You get it now, right? This is my Thing. Every single page.

 

 

AFTER THE SCENE AT CIRCLE SHARE, AFTER GIA HAD WALKED
languidly out of the Rec Lodge, after Amanda had calmly told us all to take a breather and come back new again and she kept Boone behind for twenty minutes, they almost canceled the overnight hike. I guess it was because a younger girl heard Gia whisper something to one of her cabinmates before breakfast the next day, and though she didn't catch it all she thought she heard the word
blood
or maybe it was just
bitch
, and she couldn't be sure who Gia was talking about. But they looked through all of our bags, and even took Gia aside for a more thorough search of her clothing, and all they found was a blue pen that didn't even have its metal clip in some other Sixteen's daypack, so they let us all go because, they said, this was the world we created and didn't we have to learn to live in it?

What was surprising, of course, was that they still let Gia go at all. She must have given Amanda an elaborately convincing explanation when they spoke alone in the Rec Lodge. That, or there hadn't been time for Margaret to climb up to the lookout to find out from Ben if the story was true. Or maybe they just simply didn't believe Boone. But the fact remained that, when it came time to load up the van with our packs and boots and water bottles, squeezing ourselves in between the gear where we could, Boone was nowhere to be found, and Gia got in. She sat up front, of course. Didn't so much as glance at me.

Margaret drove out of the parking lot and headed down toward Hindman. We'd only been in the van about ten minutes before she turned onto an old fire road that was edged with the brittle skeletons of whortleberry bushes, tangled and brown in the October light. From there, we continued to drop down a few hundred feet. Margaret stopped the van at the trailhead long before I was ready to get out.

To say that I didn't want to be there would be a serious understatement. It had been just over twenty-four hours since Gia had slapped Boone in Circle Share. I hadn't talked to either of them since then. Boone had been in the cabin the night before, of course, but she'd been uncharacteristically quiet and — perhaps in deference to her — the other girls didn't ask too many questions about what had happened. I caught Jules looking at me strangely a few times, but I'd gotten into my sleeping bag early, turning toward the wall and pretending to sleep. Boone hadn't hung around in the morning to watch Jules and I stuff our backpacks with the requisite crap. In fact, I hadn't seen her at all since right after breakfast, when she left the Mess Hall, a pack of cigarettes clearly visible in the back pocket of her jeans. It was obvious that, since she had nothing left to lose, she was going to leave nothing left undone. Smoking in plain daylight was just an afterthought.
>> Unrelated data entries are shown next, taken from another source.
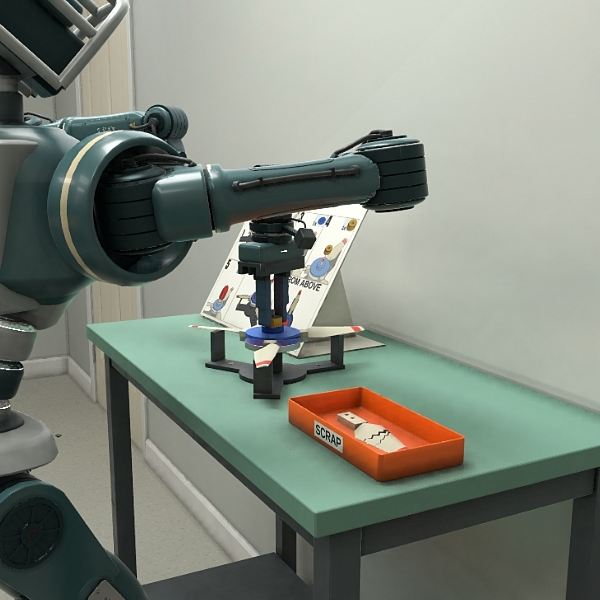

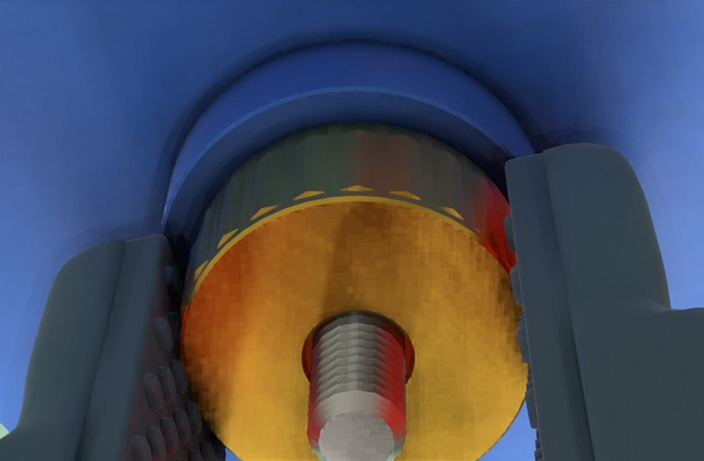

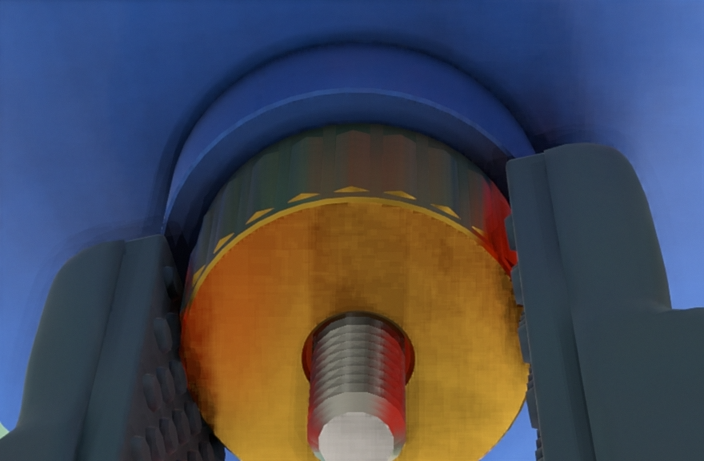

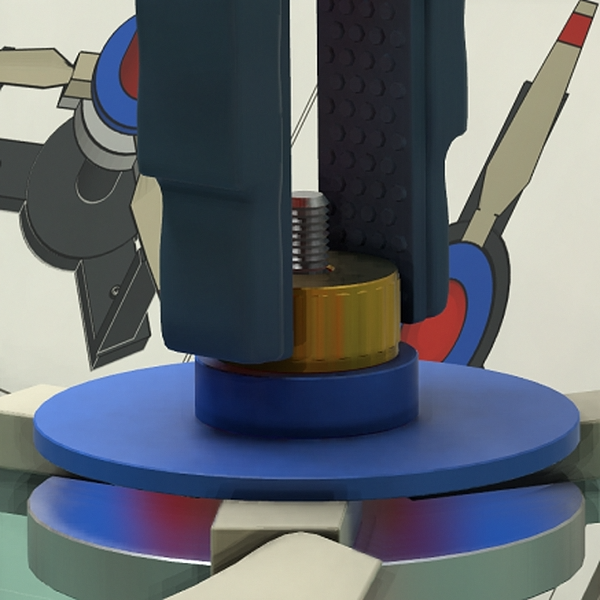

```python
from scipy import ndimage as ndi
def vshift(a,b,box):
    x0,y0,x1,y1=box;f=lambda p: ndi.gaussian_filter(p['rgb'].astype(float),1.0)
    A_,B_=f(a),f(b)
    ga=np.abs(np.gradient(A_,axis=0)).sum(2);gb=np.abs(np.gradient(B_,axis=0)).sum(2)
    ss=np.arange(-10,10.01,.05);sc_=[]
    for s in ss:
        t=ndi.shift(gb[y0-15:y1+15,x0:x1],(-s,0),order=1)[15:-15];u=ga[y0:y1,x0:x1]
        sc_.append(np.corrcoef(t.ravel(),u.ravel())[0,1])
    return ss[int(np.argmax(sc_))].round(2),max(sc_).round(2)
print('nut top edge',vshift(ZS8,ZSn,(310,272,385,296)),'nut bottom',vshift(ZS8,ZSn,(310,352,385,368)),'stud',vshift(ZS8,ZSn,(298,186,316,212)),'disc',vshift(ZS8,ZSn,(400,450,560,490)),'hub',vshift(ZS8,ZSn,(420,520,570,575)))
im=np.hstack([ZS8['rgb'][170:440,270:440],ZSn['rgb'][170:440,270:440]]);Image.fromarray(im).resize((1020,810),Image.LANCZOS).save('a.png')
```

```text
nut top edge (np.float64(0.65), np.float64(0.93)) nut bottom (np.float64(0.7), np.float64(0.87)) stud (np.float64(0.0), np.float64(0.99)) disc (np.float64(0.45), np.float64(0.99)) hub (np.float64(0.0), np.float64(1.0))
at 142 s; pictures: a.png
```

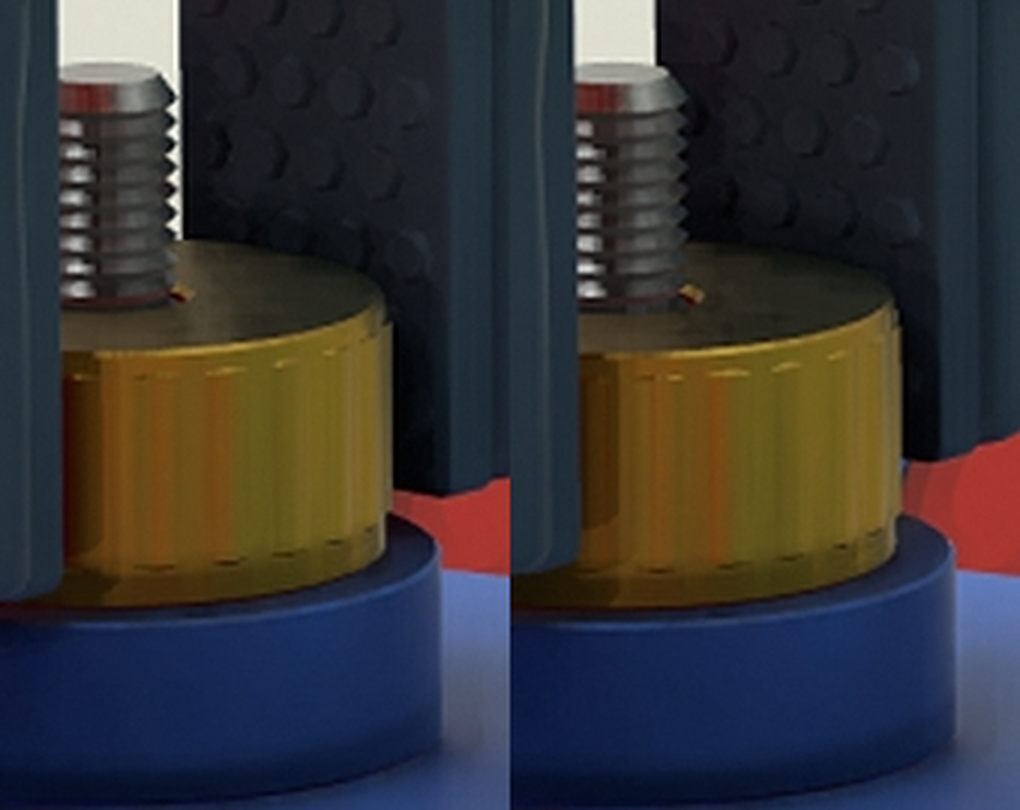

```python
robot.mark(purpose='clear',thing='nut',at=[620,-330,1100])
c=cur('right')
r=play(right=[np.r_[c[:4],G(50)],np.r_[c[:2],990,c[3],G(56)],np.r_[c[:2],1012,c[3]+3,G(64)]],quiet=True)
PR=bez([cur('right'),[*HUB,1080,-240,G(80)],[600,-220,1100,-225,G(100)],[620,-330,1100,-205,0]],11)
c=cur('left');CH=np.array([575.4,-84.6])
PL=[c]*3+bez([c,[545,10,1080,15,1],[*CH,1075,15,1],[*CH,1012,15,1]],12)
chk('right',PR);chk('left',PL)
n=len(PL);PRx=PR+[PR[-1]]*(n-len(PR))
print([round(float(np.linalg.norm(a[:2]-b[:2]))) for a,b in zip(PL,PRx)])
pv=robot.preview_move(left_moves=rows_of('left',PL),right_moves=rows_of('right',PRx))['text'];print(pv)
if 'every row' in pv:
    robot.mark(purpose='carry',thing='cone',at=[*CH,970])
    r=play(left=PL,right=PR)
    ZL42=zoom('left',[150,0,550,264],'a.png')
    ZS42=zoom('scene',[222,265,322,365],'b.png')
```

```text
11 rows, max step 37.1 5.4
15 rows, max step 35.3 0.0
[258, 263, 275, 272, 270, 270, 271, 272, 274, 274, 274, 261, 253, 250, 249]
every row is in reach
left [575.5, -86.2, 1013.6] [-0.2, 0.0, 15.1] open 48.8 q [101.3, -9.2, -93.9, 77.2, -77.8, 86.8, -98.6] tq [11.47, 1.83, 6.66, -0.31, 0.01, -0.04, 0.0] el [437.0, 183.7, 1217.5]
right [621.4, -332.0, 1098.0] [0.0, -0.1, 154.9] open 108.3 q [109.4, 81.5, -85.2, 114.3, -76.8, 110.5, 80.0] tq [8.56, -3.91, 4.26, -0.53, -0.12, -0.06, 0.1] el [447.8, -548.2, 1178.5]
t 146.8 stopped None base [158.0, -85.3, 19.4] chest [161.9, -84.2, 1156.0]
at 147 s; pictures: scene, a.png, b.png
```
“Here we are,” Margaret said to a silent audience. No one moved. She swiveled in her seat so that she could see most of the van's occupants. “Ahem. Ladies. I said, here we are.”

The look she gave us was persuasive. People started moving, though slowly. Boots were laced, shirt layers added. One by one, we piled out of the van and huddled next to it in the cold, looking around at the austere scenery. This was not one of those pristine mountain days that photographers seem to capture so well for outdoor magazines. The muddy abundance from earlier in the summer had given way to desiccation in some places, rot in others. The smell that rose from the ground was heavy with decomposition: leaves, soggy pinecones, limp and wilted flower stems. The air was dry, though, so cold it burned the backs of our throats as we stood there breathing nervously and taking it all in. Margaret had stopped at a trailhead that wound away from the old fire road and disappeared into the trees.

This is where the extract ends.